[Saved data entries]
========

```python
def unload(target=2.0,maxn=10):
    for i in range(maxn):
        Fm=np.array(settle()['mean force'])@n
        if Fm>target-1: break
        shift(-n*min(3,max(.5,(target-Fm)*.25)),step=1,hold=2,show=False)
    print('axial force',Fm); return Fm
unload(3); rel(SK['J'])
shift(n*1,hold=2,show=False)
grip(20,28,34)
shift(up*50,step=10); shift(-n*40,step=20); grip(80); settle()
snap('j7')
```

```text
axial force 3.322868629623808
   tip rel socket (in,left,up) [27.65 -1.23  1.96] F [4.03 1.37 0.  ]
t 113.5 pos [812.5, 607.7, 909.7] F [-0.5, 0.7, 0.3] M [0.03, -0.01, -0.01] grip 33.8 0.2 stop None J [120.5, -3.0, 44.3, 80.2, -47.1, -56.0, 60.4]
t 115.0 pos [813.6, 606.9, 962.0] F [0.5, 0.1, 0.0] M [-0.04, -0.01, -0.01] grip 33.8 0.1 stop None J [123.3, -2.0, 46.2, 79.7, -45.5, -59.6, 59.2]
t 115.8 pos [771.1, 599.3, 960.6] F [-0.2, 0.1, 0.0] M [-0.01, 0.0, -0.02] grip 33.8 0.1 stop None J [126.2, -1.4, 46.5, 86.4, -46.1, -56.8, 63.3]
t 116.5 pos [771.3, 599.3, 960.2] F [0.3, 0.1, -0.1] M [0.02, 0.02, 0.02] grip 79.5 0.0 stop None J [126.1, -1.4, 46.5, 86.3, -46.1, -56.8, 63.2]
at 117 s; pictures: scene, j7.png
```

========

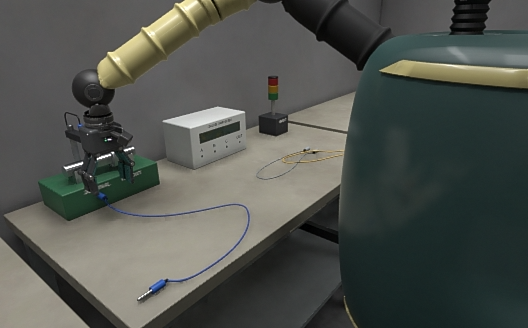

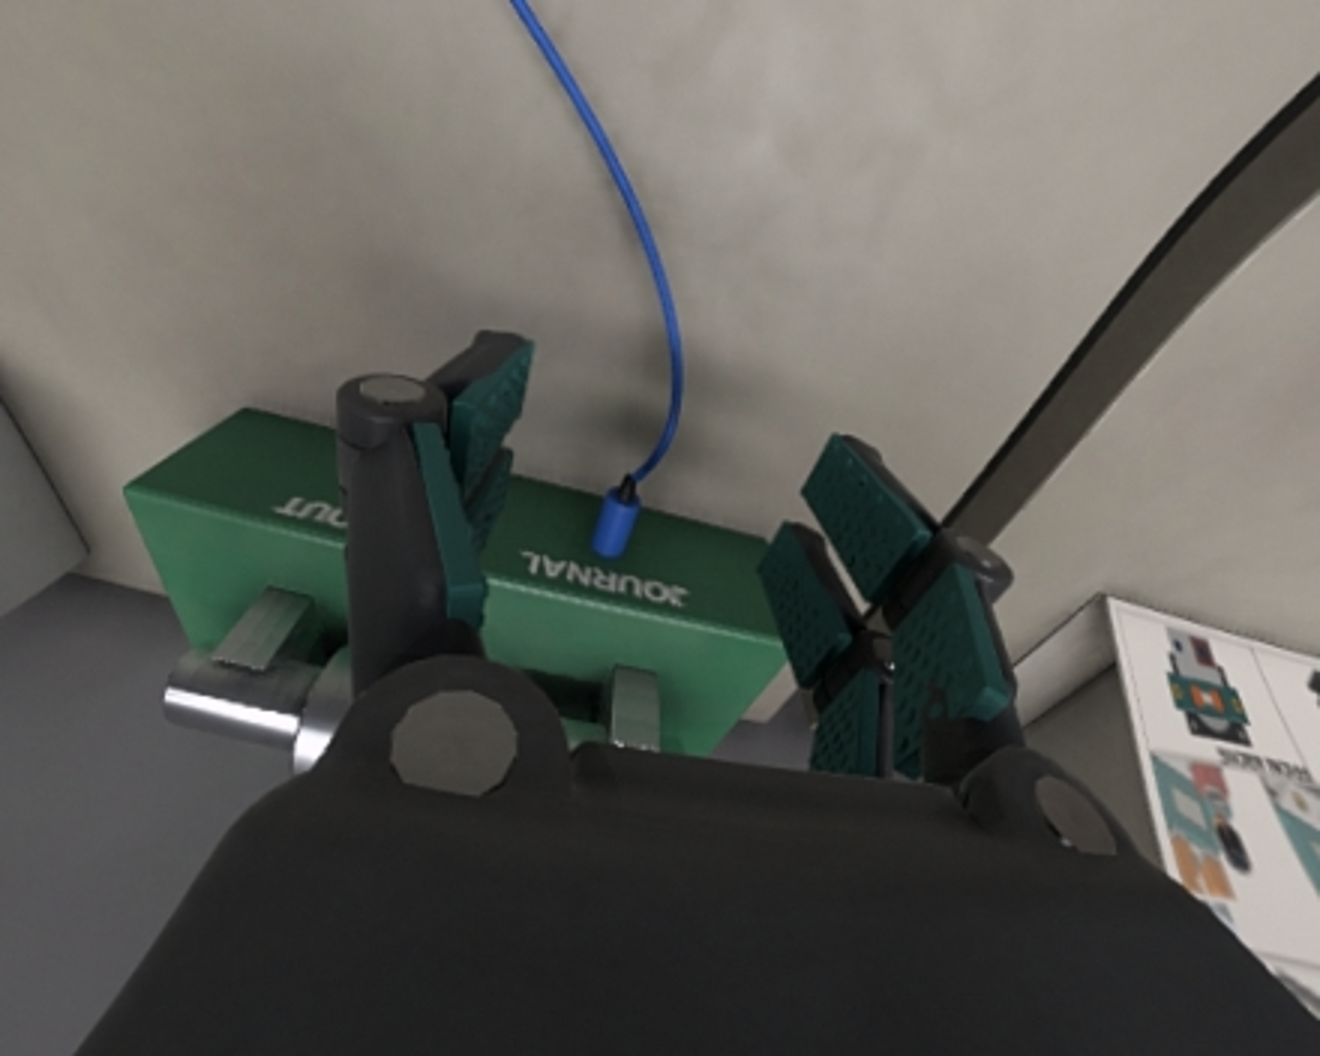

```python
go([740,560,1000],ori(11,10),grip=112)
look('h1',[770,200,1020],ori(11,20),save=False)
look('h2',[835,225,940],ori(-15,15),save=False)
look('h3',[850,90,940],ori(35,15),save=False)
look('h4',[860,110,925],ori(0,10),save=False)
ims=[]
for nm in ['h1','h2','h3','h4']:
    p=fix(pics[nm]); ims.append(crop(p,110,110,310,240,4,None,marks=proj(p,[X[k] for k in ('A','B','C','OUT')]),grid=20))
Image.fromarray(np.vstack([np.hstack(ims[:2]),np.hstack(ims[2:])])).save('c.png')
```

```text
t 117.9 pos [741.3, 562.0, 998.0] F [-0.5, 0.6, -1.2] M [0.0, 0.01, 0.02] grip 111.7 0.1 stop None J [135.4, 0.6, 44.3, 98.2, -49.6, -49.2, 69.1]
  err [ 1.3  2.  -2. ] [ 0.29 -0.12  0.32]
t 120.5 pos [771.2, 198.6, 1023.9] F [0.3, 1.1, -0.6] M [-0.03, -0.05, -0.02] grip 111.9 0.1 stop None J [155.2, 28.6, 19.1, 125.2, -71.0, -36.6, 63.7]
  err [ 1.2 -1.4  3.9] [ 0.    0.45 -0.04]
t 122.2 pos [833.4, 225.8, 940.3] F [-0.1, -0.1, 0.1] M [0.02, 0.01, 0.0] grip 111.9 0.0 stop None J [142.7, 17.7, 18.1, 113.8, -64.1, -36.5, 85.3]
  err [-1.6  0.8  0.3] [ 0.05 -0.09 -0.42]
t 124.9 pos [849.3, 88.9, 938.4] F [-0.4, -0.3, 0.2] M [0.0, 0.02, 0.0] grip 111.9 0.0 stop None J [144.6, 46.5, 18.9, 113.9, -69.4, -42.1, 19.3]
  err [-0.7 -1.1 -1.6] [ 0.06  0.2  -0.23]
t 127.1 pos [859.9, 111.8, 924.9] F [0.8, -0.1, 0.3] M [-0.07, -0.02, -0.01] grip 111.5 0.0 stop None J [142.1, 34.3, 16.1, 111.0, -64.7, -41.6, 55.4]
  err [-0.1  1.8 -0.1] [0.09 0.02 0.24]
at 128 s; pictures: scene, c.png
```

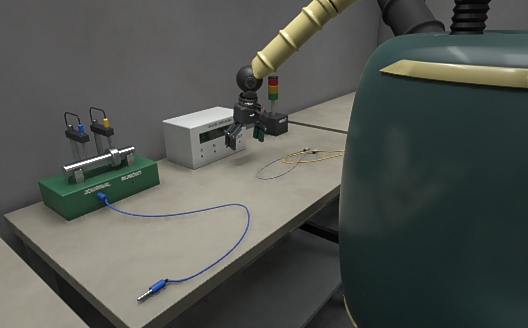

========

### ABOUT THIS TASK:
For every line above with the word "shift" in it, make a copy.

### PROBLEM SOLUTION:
        shift(-n*min(3,max(.5,(target-Fm)*.25)),step=1,hold=2,show=False)
shift(n*1,hold=2,show=False)
shift(up*50,step=10); shift(-n*40,step=20); grip(80); settle()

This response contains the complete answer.